Música latina de luto

São Paulo

– Com o seu indefectível charutão a tiracolo e as bravatas sexuais – aos 94 anos, chegou ao Rio de Janeiro perguntando das “chicas” -, Compay Segundo era irresistível. Entre os sobreviventes da era de ouro da música cubana, Ibrahim Ferrer representa o ritmo; Rubén Gonzalez é a imagem bem-acabada da sofisticação; e o crooner Compay Segundo era a festa.

Sem a festa, o mundo está um pouco mais taciturno e sorumbático hoje. Compay morreu na madrugada de ontem, aos 95 anos, de insuficiência renal.
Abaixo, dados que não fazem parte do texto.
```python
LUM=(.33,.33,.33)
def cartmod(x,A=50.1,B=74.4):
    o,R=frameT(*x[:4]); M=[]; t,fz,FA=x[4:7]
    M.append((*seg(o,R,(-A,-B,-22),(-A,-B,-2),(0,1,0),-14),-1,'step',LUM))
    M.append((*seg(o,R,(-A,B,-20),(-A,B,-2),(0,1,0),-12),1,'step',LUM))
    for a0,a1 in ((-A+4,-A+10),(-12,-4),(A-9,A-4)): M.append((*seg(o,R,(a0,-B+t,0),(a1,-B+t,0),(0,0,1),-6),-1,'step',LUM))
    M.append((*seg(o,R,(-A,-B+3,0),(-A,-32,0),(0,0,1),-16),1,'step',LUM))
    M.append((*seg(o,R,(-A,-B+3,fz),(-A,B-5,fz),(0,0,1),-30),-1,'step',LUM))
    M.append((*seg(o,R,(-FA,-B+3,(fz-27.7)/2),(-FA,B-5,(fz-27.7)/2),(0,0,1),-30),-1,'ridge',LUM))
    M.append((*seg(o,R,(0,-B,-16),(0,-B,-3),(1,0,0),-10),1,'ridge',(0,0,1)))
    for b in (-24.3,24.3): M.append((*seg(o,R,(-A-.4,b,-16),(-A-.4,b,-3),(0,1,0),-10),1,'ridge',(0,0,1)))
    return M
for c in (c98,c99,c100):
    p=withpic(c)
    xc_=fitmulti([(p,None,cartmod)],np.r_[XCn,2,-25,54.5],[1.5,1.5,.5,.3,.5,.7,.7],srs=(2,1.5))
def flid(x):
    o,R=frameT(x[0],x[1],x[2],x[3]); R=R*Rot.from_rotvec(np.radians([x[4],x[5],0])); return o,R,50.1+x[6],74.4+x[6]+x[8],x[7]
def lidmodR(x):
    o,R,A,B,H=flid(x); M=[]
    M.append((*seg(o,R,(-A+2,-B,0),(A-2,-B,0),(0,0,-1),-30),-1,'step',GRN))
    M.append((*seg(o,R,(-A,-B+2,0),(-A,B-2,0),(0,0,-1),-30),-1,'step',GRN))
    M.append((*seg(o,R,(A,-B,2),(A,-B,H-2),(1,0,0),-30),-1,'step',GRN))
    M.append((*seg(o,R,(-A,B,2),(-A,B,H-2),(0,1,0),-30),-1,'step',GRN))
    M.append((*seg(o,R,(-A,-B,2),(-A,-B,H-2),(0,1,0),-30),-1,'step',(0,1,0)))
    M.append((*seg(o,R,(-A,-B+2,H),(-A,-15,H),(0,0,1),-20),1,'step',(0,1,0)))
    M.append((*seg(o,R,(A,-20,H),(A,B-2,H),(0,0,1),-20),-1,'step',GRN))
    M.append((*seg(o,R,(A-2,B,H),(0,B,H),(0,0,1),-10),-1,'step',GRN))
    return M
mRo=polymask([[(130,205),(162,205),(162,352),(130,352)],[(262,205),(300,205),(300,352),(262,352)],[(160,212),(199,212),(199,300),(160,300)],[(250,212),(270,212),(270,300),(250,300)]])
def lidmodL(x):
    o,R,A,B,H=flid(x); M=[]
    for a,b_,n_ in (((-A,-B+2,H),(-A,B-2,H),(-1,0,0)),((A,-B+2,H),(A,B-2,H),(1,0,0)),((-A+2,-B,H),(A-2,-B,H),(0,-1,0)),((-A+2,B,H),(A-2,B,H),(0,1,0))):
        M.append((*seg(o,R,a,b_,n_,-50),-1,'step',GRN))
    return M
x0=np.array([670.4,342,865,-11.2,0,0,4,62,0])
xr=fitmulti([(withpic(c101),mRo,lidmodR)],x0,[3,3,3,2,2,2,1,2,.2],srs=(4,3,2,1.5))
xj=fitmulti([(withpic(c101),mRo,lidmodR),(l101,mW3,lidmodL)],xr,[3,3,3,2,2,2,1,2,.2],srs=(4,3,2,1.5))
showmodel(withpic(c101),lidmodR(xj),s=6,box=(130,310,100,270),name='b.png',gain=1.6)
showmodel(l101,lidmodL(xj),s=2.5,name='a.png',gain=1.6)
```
Seria enterrado hoje em Santiago de Cuba, a 950 quilômetros da capital cubana, segundo sua última vontade.

O rapper brasileiro Marcelo D2, que entrevistou recentemente Compay Segundo para o programa de Serginho Groisman na Rede Globo, ficou embasbacado com o carisma do cubano. “Foi demais, uma grande lição de vida, ele me deu altos toques”, contou D2.

Era uma influência sob todos os aspectos. “Não há sentido em Compay Segundo cantar rap, mas também não há sentido em nós, da nova geração, cantarmos rap ignorando Compay Segundo e a tradição da música cubana”, disse o rapper Yotuel, do grupo Orishas, um dos maiores sucessos da música cubana no mundo.

Mas o prestígio internacional do ídolo eterno de Cuba é recente. Compay Segundo só voltou a ser notícia fora da ilha em 1996, quando o guitarrista americano Ry Cooder foi a Cuba com a firme proposição de reunir uma geração de notáveis músicos de gerações passadas. O resultado foi o premiado disco (e documentário de Wim Wenders) Buena Vista Social Club, que resgatava as figuras de Compay, Ibrahim Ferrer, Rúben Gonzalez, Eliades Ochoa e Omara Portuondo, entre outros. A co-produção foi do cubano Juan de Marcos Gonzalez.

Compay adorava o Brasil e costumava incluir Na Baixa do Sapateiro, de Ary Barroso, nos seus shows. “Antigamente, as pessoas gostavam de serenata, eram românticas e queriam dançar juntas. Depois veio a Nova Trova, que fazia música para ser ouvida. Hoje, os jovens querem uma música que os divorcia. Cada um dança para seu lado e todos sentem falta do aconchego de um corpo. Minha música os faz parar para ouvir, mas também os faz dançar”, disse ele, em entrevista, no ano passado.

Lançamento

A visita aconteceu para o lançamento, em março, do álbum Duets (Warner Music), coletânea na qual Compay Segundo divide vocais com artistas como o astro da raï music, o argelino Khaled, o néo-rumbeiro alemão Lou Bega, o chansonier Charles Aznavour e o ator Antonio Banderas, entre outros. Apesar de parecer bizarro, o disco era uma diversão. Com Eliades Ochoa, ele dava o tom na festa com seu sucesso mais conhecido, Chan Chan. Com as cantoras do Duo Evocación, o violonista Compay ensinava o caminho do ritmo, na canção Viejos Sones de Santiago. Com o veterano francês Aznavour, cantava Morir de Amor, num clima de cabaré internacional, de festa da Resistência, quase uma jam etílica movida a acordeão.

“Compay Segundo viverá sempre porque sua obra Chan-Chan conseguiu uma popularidade tão grande quanto a Guantanamera de Joseíto Fernández”, disse ontem o pianista cubano Chucho Valdés, ganhador de quatro prêmios Grammy.

Ontem, segundo informou a Agência Efe, chegou uma coroa de flores ilustre à funerária onde estava o corpo de Compay, em Havana. “A Compay Segundo, do comandante-em-chefe Fidel Castro”, dizia a fita branca que envolvia a coroa. “El Comandante” faria melhor ainda se colocasse no seu toca-discos modelo revolucionário um disco do velho crooner, e aumentasse o som em Macusa. Se existiu alguém que fez maravilhas pela cultura cubana, esse alguém foi Compay Segundo.